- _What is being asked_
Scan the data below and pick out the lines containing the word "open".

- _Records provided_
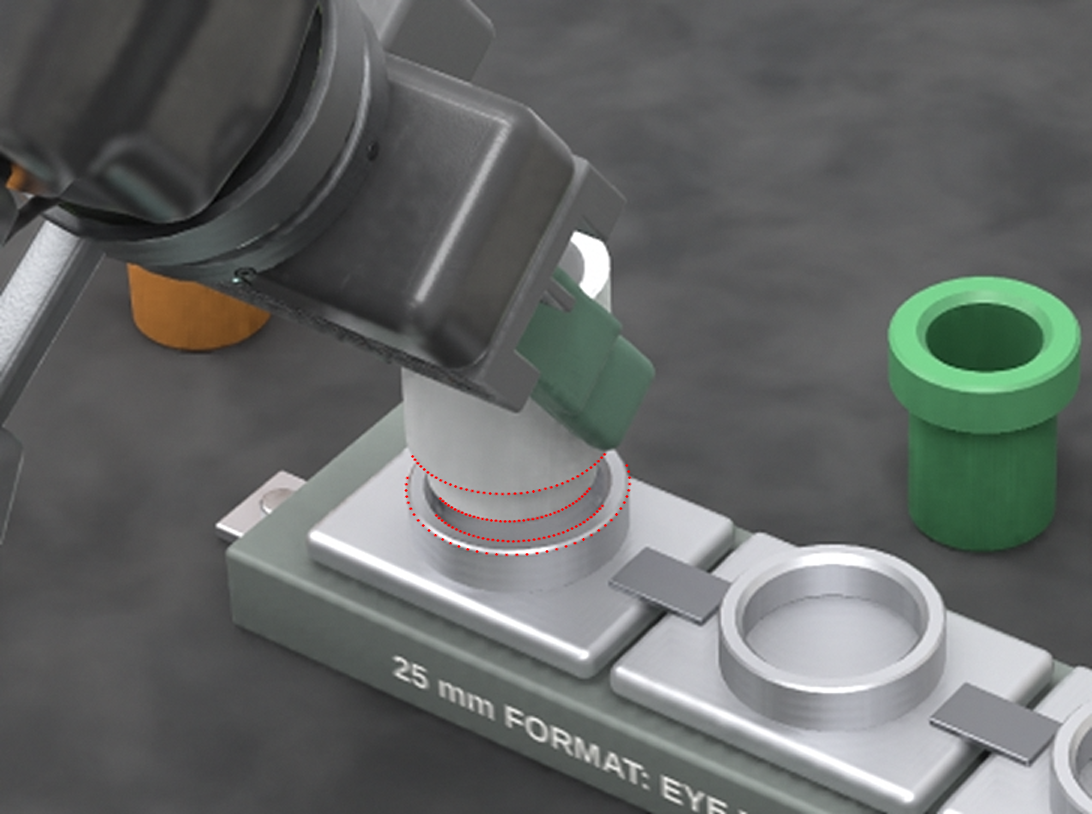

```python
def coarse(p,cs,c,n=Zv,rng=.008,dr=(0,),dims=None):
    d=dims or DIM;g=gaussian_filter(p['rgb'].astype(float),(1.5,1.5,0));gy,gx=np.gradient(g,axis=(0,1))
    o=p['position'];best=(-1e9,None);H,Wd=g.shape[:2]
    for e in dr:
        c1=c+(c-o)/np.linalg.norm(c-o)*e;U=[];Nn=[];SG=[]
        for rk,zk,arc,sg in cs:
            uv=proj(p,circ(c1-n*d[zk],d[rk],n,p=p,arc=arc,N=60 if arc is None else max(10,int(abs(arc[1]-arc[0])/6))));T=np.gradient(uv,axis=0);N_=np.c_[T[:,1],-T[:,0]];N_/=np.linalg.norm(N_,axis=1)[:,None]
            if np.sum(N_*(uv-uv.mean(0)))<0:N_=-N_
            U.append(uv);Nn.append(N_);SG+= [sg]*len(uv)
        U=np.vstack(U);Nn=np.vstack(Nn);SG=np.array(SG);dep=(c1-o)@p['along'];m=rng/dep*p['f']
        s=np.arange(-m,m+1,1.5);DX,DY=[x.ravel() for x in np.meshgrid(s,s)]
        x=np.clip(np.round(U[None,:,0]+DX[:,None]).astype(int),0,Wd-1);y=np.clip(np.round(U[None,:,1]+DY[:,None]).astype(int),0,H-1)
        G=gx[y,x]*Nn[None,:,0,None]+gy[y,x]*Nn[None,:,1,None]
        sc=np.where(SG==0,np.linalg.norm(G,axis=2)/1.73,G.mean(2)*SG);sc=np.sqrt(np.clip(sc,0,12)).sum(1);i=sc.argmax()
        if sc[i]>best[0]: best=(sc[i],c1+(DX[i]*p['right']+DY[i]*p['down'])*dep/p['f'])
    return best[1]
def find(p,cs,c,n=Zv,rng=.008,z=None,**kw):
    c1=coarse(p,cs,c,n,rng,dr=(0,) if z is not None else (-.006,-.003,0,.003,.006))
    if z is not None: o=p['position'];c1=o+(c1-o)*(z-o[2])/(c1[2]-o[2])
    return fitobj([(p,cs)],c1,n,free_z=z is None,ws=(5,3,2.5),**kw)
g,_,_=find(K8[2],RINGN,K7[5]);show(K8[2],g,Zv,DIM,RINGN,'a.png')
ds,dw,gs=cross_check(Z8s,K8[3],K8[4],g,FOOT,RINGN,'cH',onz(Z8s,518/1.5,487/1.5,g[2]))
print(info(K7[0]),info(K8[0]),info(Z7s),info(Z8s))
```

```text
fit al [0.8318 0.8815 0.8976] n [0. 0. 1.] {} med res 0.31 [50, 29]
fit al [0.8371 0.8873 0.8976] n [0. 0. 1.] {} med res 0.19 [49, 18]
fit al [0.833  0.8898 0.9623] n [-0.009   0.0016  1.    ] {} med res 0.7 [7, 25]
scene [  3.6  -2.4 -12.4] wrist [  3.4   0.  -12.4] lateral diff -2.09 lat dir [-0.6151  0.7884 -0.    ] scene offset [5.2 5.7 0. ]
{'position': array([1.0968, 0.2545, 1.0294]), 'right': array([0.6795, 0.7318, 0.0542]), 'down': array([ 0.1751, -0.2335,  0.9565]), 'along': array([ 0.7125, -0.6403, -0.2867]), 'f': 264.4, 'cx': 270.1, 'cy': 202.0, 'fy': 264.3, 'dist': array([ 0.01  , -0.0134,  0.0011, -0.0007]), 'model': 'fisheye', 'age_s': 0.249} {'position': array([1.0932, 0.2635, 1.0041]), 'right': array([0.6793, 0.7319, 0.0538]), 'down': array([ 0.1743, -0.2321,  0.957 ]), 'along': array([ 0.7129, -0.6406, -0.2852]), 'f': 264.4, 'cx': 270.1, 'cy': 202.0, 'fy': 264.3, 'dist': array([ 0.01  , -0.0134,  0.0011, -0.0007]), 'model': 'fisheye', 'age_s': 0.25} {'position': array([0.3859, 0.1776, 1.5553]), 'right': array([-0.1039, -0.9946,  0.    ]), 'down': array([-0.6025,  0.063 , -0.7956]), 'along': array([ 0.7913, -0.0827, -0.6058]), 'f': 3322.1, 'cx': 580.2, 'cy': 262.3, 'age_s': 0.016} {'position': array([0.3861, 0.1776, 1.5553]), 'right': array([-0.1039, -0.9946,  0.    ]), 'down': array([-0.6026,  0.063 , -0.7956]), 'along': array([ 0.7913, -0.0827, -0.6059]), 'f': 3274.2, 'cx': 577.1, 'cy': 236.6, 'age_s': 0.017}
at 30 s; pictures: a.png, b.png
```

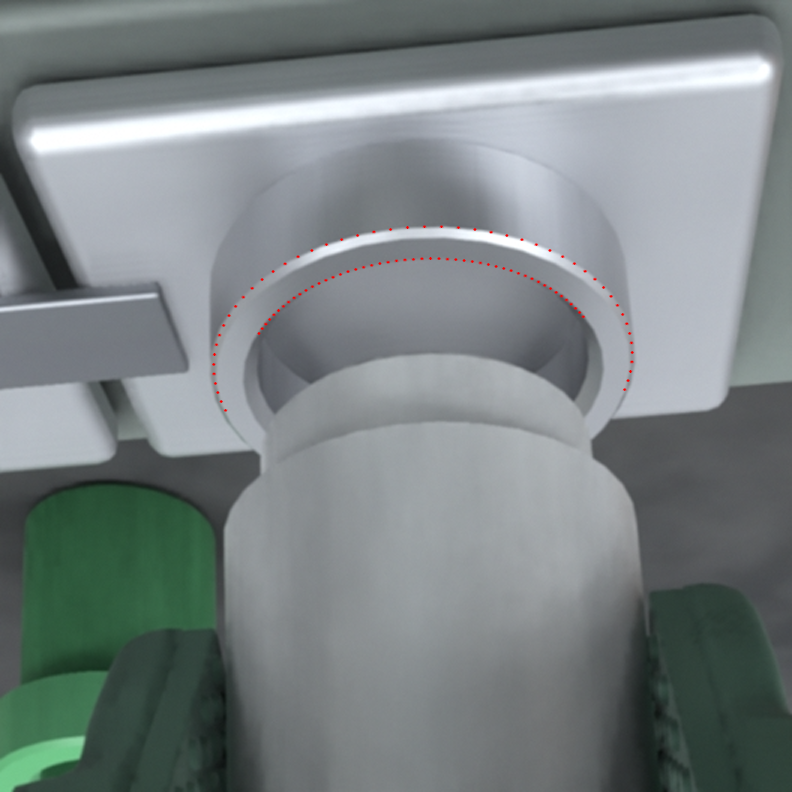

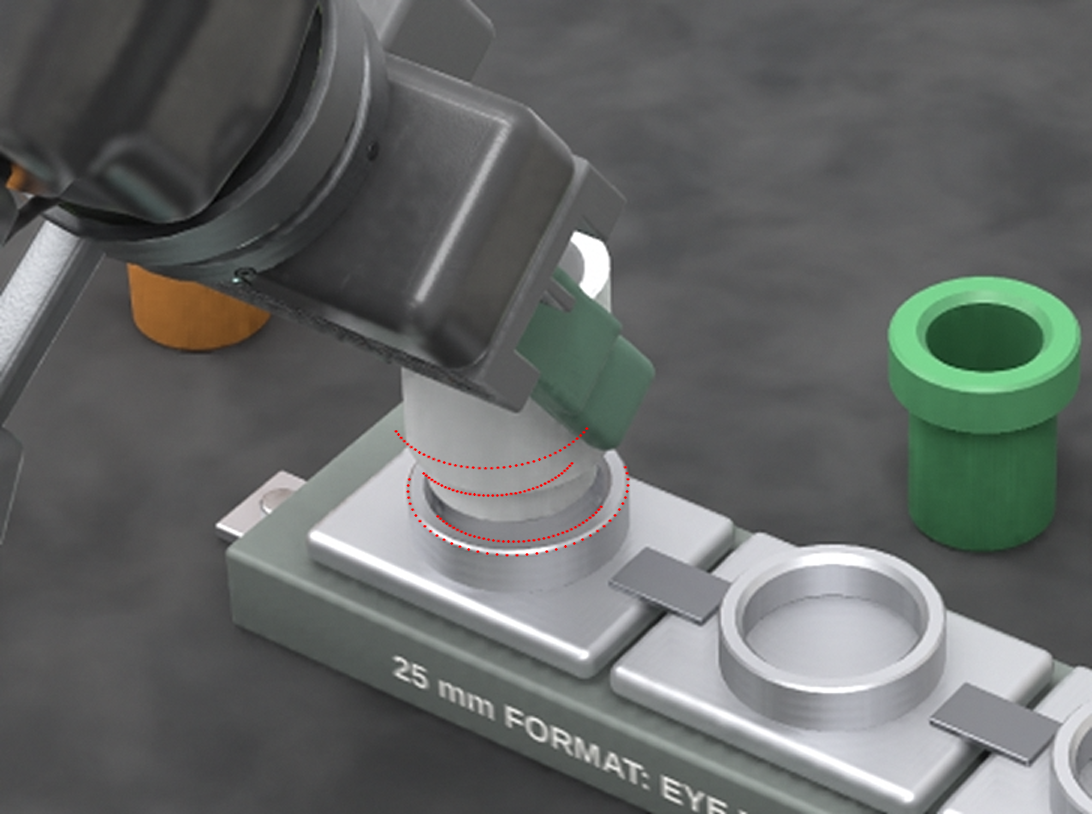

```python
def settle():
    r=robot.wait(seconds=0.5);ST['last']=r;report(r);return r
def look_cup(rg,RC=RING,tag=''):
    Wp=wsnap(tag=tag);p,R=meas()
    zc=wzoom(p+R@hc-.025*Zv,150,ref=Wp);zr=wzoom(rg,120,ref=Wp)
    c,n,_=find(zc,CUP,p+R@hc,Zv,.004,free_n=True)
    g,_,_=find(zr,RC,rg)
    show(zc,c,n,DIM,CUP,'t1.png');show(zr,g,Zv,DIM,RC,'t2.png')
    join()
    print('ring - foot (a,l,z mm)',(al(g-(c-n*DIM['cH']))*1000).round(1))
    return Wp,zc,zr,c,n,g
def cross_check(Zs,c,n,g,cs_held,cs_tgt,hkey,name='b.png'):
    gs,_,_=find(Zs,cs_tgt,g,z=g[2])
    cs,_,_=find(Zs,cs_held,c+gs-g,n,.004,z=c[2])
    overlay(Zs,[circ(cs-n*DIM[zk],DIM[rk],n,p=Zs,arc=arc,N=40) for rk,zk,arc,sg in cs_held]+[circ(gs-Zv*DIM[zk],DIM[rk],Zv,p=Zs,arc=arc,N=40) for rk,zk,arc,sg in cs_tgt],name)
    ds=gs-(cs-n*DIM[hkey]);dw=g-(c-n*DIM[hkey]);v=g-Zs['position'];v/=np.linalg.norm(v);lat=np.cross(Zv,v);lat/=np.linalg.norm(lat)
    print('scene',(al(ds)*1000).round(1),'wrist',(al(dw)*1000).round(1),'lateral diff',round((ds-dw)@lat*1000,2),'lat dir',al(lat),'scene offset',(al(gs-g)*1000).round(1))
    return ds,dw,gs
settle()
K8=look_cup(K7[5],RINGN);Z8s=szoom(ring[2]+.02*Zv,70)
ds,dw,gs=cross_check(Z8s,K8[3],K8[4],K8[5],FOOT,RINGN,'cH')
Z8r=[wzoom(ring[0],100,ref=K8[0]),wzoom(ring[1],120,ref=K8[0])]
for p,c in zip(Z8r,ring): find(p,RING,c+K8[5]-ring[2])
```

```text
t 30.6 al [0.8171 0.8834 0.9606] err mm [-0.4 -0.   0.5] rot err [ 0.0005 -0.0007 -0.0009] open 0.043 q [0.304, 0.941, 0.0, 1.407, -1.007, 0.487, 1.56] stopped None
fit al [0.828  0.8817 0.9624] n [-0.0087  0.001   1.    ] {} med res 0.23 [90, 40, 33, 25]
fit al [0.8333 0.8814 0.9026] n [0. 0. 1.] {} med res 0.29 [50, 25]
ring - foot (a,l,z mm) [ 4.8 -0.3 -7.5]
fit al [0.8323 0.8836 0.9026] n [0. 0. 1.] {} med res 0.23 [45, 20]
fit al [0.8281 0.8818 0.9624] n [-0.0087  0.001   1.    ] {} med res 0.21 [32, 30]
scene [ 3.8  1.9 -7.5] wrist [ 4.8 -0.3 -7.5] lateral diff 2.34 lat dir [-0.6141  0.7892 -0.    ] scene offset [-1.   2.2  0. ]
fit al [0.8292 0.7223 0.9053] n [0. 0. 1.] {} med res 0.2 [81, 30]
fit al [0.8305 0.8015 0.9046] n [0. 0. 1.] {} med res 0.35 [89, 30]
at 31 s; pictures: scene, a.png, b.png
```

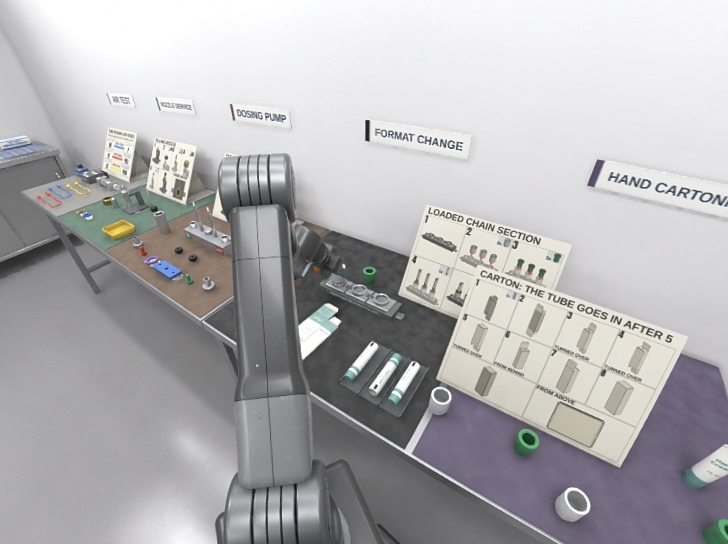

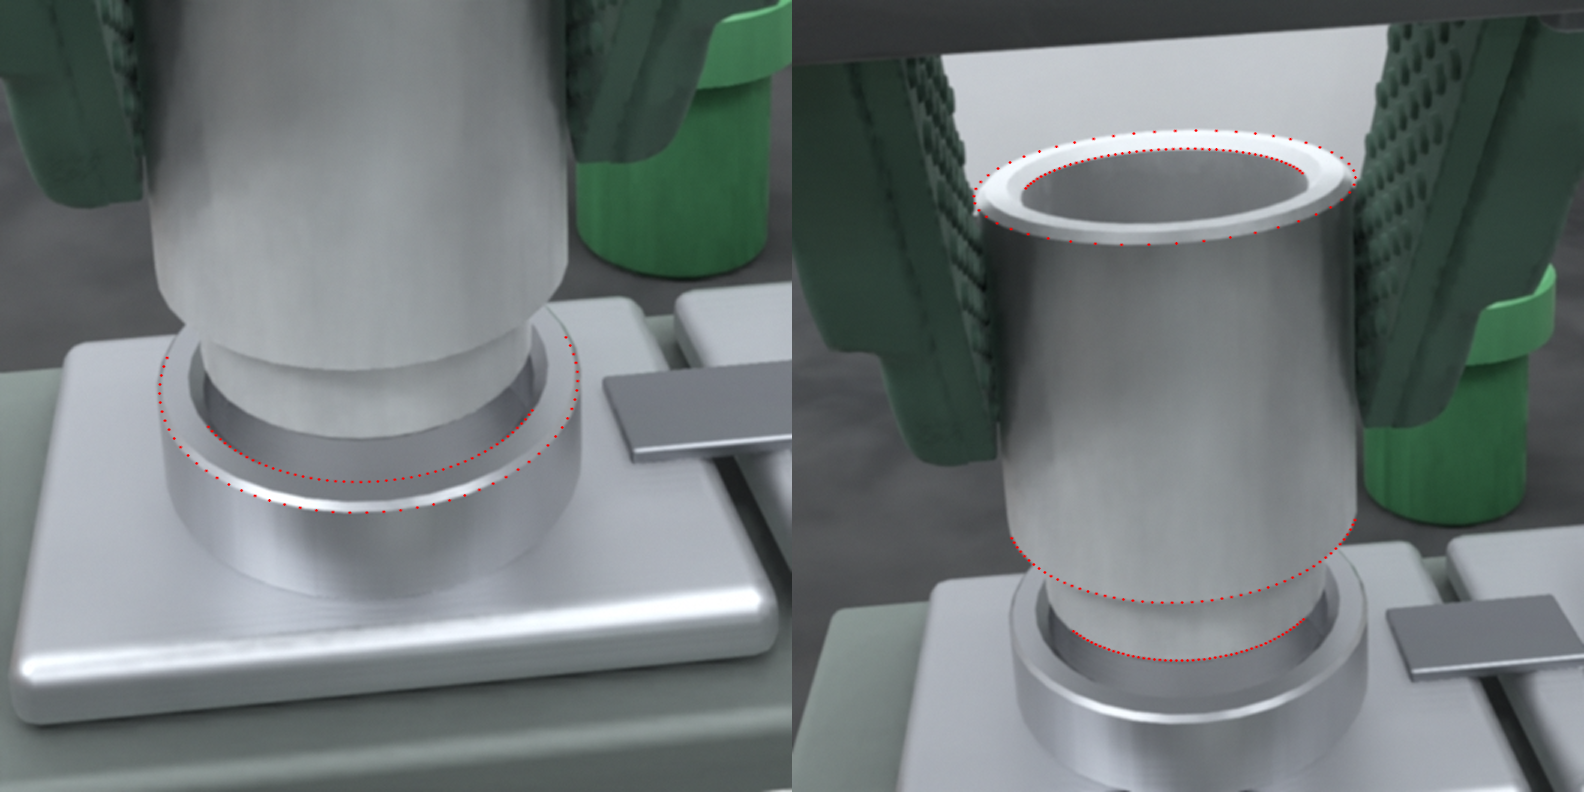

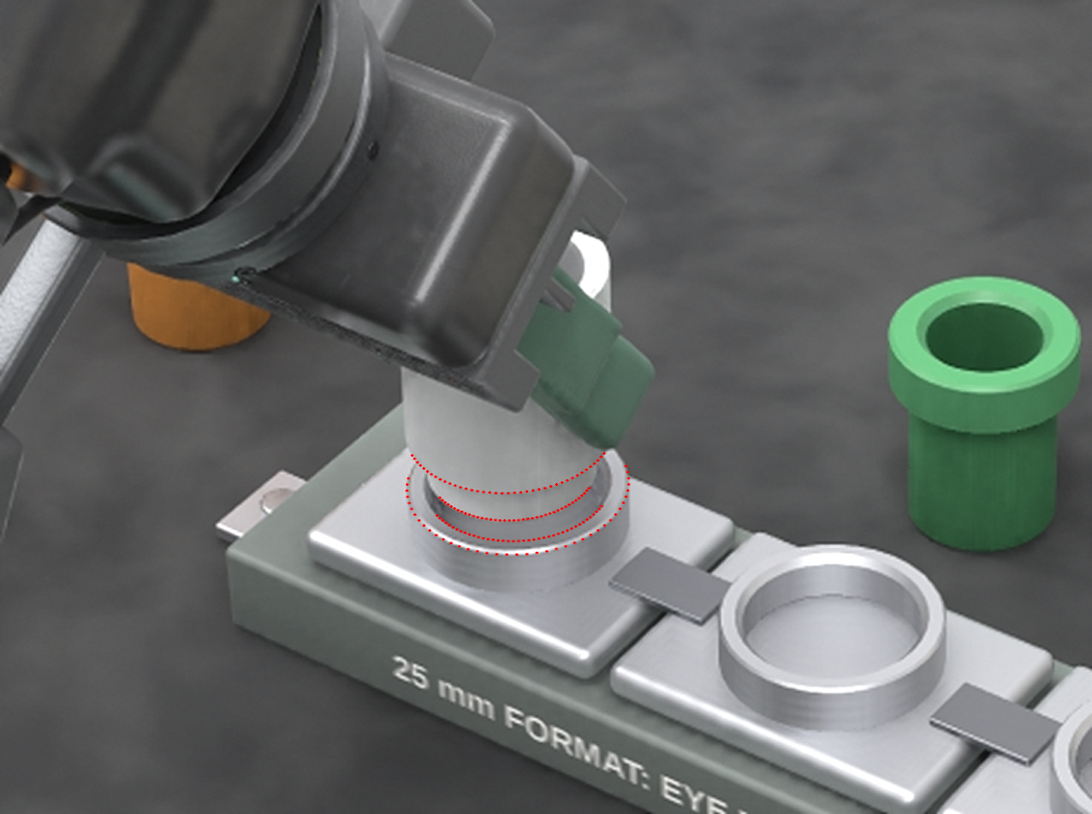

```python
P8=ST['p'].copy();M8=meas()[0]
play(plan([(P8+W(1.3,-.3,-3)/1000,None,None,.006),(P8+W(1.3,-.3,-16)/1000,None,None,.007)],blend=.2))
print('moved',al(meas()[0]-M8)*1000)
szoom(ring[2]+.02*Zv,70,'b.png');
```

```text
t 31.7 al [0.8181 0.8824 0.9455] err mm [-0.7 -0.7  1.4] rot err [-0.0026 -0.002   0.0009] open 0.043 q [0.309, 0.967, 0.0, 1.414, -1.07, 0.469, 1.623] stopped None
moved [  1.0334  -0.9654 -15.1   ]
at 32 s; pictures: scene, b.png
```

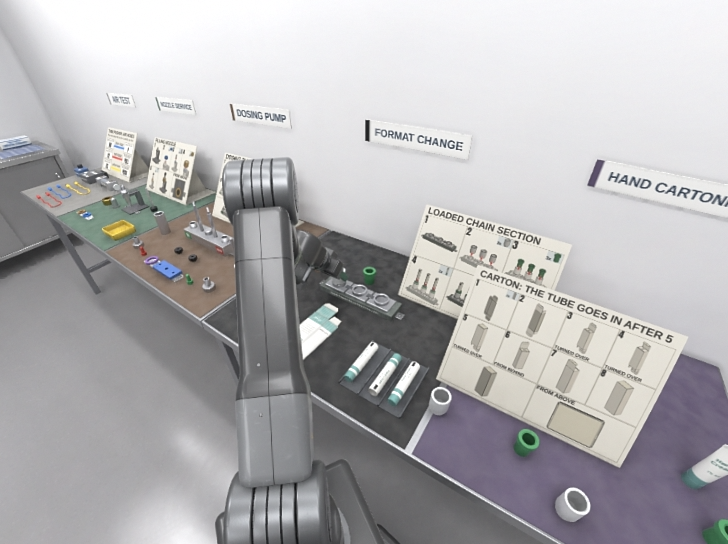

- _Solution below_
t 30.6 al [0.8171 0.8834 0.9606] err mm [-0.4 -0.   0.5] rot err [ 0.0005 -0.0007 -0.0009] open 0.043 q [0.304, 0.941, 0.0, 1.407, -1.007, 0.487, 1.56] stopped None
t 31.7 al [0.8181 0.8824 0.9455] err mm [-0.7 -0.7  1.4] rot err [-0.0026 -0.002   0.0009] open 0.043 q [0.309, 0.967, 0.0, 1.414, -1.07, 0.469, 1.623] stopped None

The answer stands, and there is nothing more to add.